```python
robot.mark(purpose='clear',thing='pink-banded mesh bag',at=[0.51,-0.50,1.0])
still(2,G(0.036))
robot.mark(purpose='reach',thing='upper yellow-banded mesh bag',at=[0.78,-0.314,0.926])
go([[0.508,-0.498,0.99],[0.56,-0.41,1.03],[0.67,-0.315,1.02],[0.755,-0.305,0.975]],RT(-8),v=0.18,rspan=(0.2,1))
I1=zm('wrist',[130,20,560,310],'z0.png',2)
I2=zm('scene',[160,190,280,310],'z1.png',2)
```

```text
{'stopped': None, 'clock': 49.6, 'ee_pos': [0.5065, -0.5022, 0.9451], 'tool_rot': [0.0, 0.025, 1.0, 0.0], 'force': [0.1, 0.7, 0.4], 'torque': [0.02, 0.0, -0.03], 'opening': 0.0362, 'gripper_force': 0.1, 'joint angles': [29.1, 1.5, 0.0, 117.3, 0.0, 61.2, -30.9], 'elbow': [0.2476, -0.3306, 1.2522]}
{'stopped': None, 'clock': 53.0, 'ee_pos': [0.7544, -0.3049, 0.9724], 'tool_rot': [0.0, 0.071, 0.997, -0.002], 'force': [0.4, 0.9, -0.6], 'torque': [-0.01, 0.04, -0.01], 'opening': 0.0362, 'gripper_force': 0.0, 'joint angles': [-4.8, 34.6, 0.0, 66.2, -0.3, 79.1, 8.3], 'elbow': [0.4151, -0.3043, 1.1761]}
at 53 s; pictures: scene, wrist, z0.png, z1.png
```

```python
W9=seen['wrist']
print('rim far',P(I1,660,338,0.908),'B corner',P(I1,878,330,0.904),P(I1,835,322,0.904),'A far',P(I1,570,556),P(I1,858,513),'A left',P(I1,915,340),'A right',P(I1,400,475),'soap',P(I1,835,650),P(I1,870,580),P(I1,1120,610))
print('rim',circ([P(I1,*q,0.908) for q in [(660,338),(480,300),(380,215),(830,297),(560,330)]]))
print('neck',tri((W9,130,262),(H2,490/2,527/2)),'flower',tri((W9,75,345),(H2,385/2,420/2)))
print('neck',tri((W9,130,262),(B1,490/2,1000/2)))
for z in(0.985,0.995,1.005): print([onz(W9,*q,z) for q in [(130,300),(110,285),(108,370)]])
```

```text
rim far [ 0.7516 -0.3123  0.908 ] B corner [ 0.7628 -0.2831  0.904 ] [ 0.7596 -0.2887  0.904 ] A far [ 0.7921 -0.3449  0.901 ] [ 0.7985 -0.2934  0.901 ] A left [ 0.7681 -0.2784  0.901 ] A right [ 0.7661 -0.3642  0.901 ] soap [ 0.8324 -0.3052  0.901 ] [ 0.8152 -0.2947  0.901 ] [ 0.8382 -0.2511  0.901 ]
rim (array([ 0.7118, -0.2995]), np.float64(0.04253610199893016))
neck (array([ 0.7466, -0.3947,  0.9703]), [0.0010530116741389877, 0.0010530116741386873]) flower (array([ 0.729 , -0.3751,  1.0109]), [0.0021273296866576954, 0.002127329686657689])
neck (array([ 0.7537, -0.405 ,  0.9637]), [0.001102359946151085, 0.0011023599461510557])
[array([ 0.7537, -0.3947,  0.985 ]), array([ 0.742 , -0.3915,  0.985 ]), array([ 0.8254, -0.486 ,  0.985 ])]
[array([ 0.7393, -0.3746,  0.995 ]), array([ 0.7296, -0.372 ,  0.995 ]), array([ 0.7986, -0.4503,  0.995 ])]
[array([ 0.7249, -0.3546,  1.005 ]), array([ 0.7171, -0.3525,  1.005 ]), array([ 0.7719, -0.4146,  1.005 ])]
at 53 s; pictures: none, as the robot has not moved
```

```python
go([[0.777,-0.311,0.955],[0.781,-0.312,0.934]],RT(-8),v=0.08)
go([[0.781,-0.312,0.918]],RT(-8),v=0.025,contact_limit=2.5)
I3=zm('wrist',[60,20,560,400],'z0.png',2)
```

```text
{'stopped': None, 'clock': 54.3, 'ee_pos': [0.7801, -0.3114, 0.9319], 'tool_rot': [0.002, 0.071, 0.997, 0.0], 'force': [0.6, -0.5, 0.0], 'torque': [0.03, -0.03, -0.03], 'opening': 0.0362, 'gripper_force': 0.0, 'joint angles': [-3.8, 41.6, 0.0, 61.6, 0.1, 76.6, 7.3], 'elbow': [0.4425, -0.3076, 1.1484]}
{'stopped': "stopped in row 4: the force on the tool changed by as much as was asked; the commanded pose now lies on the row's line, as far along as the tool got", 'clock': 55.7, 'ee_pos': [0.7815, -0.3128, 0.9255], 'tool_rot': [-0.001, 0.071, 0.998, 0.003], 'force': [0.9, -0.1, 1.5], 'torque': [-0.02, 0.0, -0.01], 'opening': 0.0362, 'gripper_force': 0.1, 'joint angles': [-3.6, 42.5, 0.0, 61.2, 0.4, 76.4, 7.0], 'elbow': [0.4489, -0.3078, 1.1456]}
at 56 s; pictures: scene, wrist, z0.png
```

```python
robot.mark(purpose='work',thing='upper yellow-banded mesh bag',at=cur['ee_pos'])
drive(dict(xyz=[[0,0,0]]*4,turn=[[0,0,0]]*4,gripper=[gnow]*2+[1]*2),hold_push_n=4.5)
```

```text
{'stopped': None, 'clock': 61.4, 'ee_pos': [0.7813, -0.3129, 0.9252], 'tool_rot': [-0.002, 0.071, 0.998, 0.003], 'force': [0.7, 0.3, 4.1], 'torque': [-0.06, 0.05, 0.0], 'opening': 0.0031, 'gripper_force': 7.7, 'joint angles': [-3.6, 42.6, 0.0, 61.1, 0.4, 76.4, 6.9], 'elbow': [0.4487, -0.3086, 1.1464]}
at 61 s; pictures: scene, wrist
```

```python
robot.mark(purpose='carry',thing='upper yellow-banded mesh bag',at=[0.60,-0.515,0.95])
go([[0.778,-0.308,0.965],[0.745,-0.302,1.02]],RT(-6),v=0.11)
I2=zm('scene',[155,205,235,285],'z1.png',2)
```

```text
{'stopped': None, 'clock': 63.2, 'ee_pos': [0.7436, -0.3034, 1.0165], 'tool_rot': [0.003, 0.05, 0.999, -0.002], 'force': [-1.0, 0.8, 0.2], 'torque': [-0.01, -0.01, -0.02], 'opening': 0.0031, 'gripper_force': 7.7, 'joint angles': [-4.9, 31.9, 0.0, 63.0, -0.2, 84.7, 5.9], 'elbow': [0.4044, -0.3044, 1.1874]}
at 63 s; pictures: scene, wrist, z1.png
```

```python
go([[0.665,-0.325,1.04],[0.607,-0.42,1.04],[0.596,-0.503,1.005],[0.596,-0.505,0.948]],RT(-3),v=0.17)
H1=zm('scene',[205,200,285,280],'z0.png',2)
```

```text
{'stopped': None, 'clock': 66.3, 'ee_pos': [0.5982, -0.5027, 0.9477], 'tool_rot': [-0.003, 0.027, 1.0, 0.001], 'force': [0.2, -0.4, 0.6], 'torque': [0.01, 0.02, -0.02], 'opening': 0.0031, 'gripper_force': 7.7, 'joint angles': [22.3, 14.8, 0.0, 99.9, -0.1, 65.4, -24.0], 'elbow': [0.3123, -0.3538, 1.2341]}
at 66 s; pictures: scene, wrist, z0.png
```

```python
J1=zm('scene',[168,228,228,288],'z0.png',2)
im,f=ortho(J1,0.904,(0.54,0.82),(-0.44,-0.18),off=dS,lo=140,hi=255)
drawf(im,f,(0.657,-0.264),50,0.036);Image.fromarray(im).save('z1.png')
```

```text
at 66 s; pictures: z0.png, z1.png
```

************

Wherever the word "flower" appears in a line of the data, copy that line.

print('neck',tri((W9,130,262),(H2,490/2,527/2)),'flower',tri((W9,75,345),(H2,385/2,420/2)))
neck (array([ 0.7466, -0.3947,  0.9703]), [0.0010530116741389877, 0.0010530116741386873]) flower (array([ 0.729 , -0.3751,  1.0109]), [0.0021273296866576954, 0.002127329686657689])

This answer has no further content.